The tryout went better than she had expected––although she was confident in her abilities, she “never assumed [she] would make it.”
“I made it, and then all my friends were the girls on the cheer squad,” Adams said. “I kept doing it, because I just really liked it. It was never like a question, like ‘Should I try out again?”
Cheerleading became the vessel through which Adams met her peers; it became the one thing that tied her to the school, and the activity that brought about her most memorable experiences at East.
“The whole squad are my best friends––cheerleading memories will stay with me the most,” Adams said. “I couldn’t have had that at the other school at all.”
Fellow senior and Adams’ boyfriend Scott Watson believes that cheer made a lasting impact on her from the get-go.
“Instantly, when she got here, [cheer] helped her get involved and meet a lot of her peers and friends,” Watson said. “I think it’s been a very good and helpful part of her life.”
During mid-May her junior year, Adams found out that she had won a captain position for the varsity squad for her senior year, alongside senior Lauren Fischer. She checked the sheet posted on the coaches door and was surprised to find her name, not alongside the majority of her peers, but at the top of the list.
“I was just shocked,” Adams said. “I don’t think I’ve ever been happier in my life––it was just awesome.”
Adams spent the year coordinating dances and cheers and focusing the varsity squad’s attention on trying new things, such as stunting. She feels that her position as one of the squad’s captains was an apt one, because of her natural inclination for taking control.
“I’m really organized, and I like being in control and having a say in what’s being done and getting it done,” Adams said. “I think it was a really good spot for me.”
Watson agrees that the spot was right for her.
“She’s one of the most organized people I’ve ever met,” Watson said. “She’s always got lists of what needs to get done, and she never misses a deadline.”
In the fall, she will be attending the University of Southern California (USC), with her major set in public relations.
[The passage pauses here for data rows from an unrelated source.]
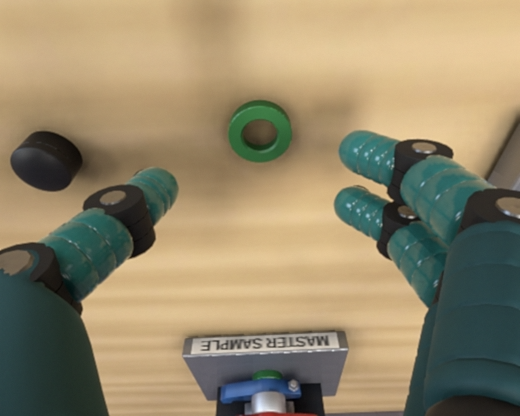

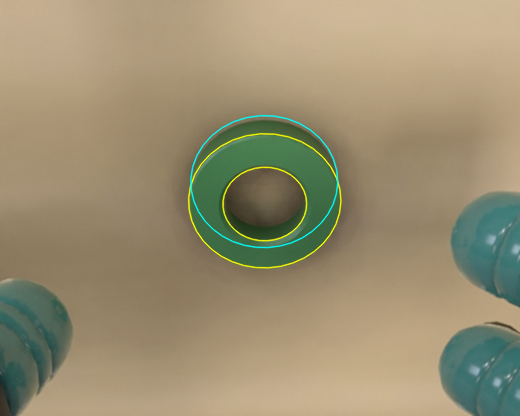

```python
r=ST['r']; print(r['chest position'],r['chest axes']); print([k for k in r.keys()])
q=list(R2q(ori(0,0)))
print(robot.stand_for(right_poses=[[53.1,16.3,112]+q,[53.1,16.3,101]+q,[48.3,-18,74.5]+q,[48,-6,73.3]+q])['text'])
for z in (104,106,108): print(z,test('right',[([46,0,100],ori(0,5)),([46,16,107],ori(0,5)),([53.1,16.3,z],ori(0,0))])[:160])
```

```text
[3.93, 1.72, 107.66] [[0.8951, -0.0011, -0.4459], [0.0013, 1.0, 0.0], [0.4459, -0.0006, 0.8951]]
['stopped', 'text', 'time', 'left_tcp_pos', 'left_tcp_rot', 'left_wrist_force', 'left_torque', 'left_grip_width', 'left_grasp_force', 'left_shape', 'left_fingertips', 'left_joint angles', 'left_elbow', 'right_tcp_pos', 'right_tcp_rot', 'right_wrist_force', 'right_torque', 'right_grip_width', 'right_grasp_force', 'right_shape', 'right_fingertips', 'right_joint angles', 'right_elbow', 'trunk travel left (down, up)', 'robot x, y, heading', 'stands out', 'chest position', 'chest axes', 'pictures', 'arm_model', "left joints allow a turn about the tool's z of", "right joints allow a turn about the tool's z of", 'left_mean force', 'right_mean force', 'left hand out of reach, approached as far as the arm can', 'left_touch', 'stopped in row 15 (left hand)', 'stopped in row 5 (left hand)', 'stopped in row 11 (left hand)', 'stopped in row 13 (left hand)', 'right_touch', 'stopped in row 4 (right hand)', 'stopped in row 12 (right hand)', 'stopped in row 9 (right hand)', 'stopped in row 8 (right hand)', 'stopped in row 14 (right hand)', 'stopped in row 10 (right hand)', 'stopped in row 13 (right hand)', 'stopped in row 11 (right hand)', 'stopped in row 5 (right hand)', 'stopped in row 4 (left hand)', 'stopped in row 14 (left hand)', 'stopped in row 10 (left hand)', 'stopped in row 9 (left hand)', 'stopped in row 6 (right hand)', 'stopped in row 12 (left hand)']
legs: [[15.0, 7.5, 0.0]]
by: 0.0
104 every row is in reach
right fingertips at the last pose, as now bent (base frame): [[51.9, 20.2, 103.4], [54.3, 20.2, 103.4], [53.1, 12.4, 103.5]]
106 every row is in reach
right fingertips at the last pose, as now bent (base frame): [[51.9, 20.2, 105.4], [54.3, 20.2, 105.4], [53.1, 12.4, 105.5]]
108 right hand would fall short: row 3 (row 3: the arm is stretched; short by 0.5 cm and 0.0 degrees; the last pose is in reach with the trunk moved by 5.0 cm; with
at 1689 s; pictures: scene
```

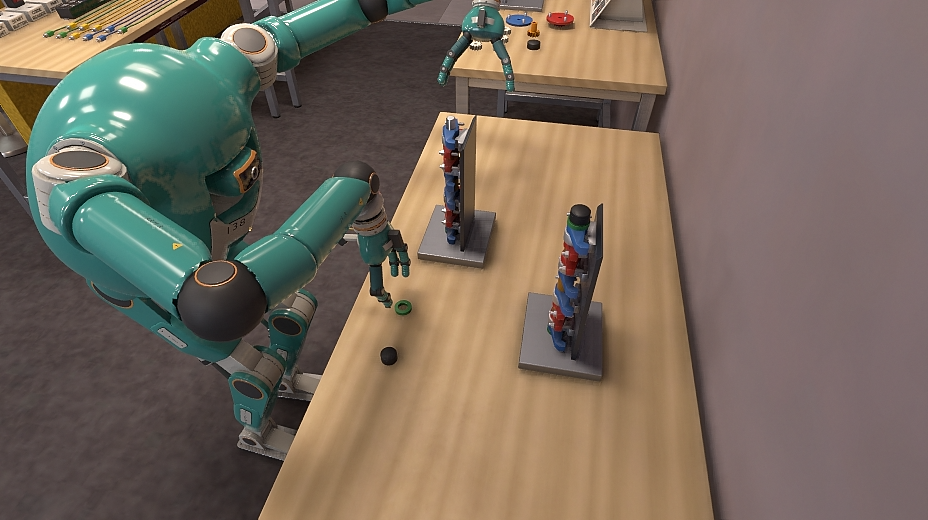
She was accepted into the school through a program called QuestBridge, whose mission statement is to be a “non-profit program that links bright, motivated low-income students with educational and scholarship opportunities at some of the nation’s best colleges.” Her applications, which she sent to 17 different highly-ranked schools through the program, were sent free, and in being accepted to USC she received a substantial amount of financial aid to attend the school.
As integral to her high school experience as its been, Adams does not plan to continue cheerleading in the future. She feels the cheerleaders at USC are “amazing”––”so I don’t even want to try.” She also feels that the new experience will be too much for her to handle if she attempts to balance cheer tryouts with rushing and academics.
Adams plans to pursue a career in public relations, a part of the journalism and communications school at USC. She hopes to pursue public relations work for a large corporation in the future, while “working her way up in a company.”
“I think she’s going to be very successful, she’s got big career plans already,” Watson said. “I think she’ll do some good things.”
Though Adams is moving forward in her life, she will continue to hold Kansas City and Shawnee Mission East as places that have been important to her personal growth. Adams acknowledges that there have been “some bad things that have happened” to her in the past, such as her father’s death, but she feels that they have made her who she is as a person. She keeps a positive attitude.
“If my dad wouldn’t have died, we’d probably still live in Raytown,” Adams said. “I’m so glad I did, I’ve met so many good friends and had so many great experiences. I feel like I’d be a different person if I hadn’t come to East. I like who I am.”